Opinión | EDITORIAL

Reducción o flexibilización

El Gobierno ha aplazado a la próxima semana la aprobación del proyecto de ley que reduce la jornada laboral de 40 a 37,5 horas semanales sin merma salarial. Es la medida estrella de la vicepresidenta segunda y ministra de Trabajo, Yolanda Díaz, que quería además hacerla coincidir con la celebración hoy del 1 de mayo. El aplazamiento no responde a divergencias internas en el Ejecutivo, que si no están superadas al menos sí acalladas, sino a que el Consejo de Ministros se dedicó ayer a estudiar casi monográficamente las causas del apagón del lunes y el modo en que van a ser investigadas. La coincidencia con el Día Internacional del Trabajo hubiese sido simplemente simbólica, porque aunque los sindicatos siguen manteniendo la convocatoria de las manifestaciones tradicionales, las marchas han ido quedando cada vez más deslucidas porque los trabajadores prefieren aprovechar el 1 de mayo para irse de puente que para plantear sus reivindicaciones.

Que el proyecto normativo no se aprobara ayer no indica, sin embargo, que no vaya a tener luz verde el próximo martes. Es, de hecho, uno de los compromisos cerrados por Pedro Sánchez con la dirigente de Sumar, y cumplirlo es ahora una necesidad para el presidente, especialmente tras la última crisis provocada por la compra de balas para las fuerzas de seguridad a una empresa israelí, que estuvo a punto de romper la coalición de Gobierno. Las divergencias entre los sindicatos, que apoyan sin matices la medida, y la patronal, que la rechaza, no van a ser freno para el Ejecutivo, que está dispuesto a llevar a cabo esa reducción de jornada sin el apoyo de los empresarios, que son, por cierto, quienes la tienen que aplicar. Está en duda, sin embargo, que ese proyecto de ley vaya a conseguir la mayoría necesaria para ser aprobado en el Congreso de los Diputados debido a las reticencias de Junts y el PNV.

Recelos entre los empresarios

Lo cierto es que esa medida, que ya se aplica en algunos sectores económicos a través de la negociación colectiva, despierta recelos lógicos entre los empresarios porque hacerla obligatoria, sin tener en cuenta la situación de las empresas y las diferentes necesidades en los horarios laborales de algunos sectores o los tamaños de los negocios, puede llevar a algunas empresas, en particular las pequeñas, a situaciones críticas e incluso a que se vean obligadas a cerrar.
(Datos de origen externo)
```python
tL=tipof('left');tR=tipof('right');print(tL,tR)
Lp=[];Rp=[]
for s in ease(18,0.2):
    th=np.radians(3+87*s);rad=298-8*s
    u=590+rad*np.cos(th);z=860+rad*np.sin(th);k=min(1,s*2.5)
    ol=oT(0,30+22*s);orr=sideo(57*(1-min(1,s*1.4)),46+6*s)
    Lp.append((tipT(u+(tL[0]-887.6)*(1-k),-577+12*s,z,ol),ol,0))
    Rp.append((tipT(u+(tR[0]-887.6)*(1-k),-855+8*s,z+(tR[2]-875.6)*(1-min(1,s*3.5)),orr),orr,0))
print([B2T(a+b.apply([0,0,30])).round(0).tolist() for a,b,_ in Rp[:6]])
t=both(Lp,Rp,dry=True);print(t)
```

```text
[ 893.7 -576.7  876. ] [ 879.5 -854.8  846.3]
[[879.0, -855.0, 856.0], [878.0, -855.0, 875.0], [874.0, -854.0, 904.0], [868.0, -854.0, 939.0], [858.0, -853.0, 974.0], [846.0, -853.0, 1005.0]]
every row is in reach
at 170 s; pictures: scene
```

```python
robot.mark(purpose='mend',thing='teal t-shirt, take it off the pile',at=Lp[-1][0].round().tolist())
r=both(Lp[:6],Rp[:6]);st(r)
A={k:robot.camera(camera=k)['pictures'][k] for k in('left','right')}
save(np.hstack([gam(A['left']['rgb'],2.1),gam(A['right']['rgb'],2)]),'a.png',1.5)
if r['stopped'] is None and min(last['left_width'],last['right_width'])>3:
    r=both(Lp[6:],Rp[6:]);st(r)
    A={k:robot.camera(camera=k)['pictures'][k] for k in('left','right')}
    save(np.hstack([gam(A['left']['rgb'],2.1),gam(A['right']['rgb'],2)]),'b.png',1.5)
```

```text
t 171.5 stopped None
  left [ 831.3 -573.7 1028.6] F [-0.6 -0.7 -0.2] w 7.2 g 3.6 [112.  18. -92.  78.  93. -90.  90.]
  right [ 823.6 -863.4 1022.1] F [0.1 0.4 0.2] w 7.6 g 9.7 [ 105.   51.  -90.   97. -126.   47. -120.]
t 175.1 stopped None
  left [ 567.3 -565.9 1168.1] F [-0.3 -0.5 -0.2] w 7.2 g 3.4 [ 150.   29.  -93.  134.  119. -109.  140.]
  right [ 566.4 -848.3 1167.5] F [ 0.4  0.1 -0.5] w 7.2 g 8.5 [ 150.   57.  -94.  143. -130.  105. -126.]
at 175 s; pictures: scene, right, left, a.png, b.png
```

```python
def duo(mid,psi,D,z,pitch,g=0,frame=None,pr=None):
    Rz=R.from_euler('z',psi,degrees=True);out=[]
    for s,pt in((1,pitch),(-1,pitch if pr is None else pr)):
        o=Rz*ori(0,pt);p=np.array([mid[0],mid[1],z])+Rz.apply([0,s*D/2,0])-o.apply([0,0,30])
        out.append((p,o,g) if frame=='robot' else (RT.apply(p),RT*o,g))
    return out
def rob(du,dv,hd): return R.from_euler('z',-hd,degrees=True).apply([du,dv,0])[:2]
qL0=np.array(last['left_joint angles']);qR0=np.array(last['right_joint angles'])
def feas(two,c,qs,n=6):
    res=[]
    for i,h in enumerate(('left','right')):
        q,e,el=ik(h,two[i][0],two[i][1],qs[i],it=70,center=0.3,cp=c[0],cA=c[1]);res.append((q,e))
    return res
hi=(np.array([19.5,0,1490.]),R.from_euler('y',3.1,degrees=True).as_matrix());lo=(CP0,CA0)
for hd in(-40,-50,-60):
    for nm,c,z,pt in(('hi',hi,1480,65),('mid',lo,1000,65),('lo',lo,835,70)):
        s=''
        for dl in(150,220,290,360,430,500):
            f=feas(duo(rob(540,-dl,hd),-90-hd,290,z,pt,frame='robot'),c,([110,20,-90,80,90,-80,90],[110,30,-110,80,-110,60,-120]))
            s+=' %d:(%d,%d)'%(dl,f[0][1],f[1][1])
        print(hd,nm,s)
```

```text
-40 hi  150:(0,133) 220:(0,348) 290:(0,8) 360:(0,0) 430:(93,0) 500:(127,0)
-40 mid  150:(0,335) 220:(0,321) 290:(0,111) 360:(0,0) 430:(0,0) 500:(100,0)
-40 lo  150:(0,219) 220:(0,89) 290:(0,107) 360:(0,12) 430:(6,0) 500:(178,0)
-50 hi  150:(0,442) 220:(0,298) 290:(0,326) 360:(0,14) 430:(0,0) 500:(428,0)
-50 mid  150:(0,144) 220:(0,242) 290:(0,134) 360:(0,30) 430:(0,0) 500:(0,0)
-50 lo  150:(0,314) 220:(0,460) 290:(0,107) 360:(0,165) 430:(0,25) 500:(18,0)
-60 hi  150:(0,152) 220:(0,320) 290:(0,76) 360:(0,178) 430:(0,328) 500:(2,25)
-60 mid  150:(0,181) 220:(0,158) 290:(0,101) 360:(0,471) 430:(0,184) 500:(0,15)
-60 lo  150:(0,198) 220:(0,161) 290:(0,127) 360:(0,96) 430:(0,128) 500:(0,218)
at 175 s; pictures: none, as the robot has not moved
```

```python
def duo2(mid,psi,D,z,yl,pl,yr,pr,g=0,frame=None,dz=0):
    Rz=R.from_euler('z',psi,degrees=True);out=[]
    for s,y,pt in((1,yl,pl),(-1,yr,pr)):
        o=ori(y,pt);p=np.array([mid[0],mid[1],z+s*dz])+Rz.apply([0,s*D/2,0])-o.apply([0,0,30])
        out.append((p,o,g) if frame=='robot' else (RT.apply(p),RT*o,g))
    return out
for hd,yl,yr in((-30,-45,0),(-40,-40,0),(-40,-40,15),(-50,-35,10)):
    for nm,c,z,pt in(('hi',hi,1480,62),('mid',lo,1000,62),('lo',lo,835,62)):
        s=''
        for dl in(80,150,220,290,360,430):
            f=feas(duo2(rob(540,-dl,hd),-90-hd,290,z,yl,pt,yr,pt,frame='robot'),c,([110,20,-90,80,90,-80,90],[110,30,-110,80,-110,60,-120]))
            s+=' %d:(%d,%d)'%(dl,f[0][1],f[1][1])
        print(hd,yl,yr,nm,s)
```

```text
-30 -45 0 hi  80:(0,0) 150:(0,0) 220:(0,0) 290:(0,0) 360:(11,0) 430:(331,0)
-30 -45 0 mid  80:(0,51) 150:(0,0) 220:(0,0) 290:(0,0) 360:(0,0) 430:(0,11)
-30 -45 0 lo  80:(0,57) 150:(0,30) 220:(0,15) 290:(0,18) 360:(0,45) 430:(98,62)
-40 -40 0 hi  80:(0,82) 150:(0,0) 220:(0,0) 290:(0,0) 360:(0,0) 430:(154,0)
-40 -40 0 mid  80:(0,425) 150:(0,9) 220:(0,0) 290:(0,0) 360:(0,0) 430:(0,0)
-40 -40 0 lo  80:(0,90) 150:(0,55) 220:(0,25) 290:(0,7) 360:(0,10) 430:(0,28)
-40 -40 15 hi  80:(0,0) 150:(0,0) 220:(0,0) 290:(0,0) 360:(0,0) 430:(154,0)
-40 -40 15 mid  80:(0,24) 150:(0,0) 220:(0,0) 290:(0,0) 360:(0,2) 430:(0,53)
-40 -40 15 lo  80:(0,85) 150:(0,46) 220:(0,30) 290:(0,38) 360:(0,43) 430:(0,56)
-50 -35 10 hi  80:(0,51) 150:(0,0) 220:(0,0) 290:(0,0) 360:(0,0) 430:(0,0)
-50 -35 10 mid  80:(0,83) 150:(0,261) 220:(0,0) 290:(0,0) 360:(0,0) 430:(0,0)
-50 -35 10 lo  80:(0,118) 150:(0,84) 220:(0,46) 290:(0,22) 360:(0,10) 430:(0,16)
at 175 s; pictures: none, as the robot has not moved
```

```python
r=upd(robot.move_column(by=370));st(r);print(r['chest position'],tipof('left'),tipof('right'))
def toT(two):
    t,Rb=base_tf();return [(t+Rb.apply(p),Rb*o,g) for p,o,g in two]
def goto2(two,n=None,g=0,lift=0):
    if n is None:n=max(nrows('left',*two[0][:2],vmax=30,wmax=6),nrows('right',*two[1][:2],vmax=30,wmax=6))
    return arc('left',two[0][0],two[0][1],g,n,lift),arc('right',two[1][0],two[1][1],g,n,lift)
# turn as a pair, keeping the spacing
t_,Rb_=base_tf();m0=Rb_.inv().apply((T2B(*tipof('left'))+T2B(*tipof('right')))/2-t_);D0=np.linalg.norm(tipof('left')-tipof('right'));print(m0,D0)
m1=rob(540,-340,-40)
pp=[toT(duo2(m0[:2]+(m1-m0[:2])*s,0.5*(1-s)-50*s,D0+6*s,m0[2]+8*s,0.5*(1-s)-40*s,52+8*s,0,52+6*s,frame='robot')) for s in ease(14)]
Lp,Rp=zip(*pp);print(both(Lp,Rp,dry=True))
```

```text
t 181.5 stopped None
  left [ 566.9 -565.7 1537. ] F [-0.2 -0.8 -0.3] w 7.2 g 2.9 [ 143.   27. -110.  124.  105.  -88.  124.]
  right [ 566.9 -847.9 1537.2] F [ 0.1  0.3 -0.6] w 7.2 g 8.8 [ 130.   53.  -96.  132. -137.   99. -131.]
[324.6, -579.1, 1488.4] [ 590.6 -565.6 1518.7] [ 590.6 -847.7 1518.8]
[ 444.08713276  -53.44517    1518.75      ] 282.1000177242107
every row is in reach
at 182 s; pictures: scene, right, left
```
La reducción de la jornada se puede entender como un avance en los derechos de los trabajadores pero empeñarse en aplicarla sin la flexibilidad necesaria, en función de las áreas de actividad y de la productividad de las empresas, puede también perjudicar a los empleados que, en última instancia, podrían incluso llegar a perder su trabajo.

Cabe reconocer que las medidas adoptadas hasta ahora por el Ejecutivo, como las subidas sucesivas del salario mínimo, no han frenado a las empresas ni han limitado la creación de empleo. Pero en este caso estamos hablando de una ley que requiere más flexibilidad y un mayor esfuerzo por alcanzar el consenso con la patronal, porque el concurso de los agentes sociales en su conjunto ayudaría a una más equilibrada aplicación.

Precisa, por tanto, de una mayor reflexión y de los ajustes necesarios, también para conseguir que el proyecto obtenga el respaldo de la mayoría parlamentaria.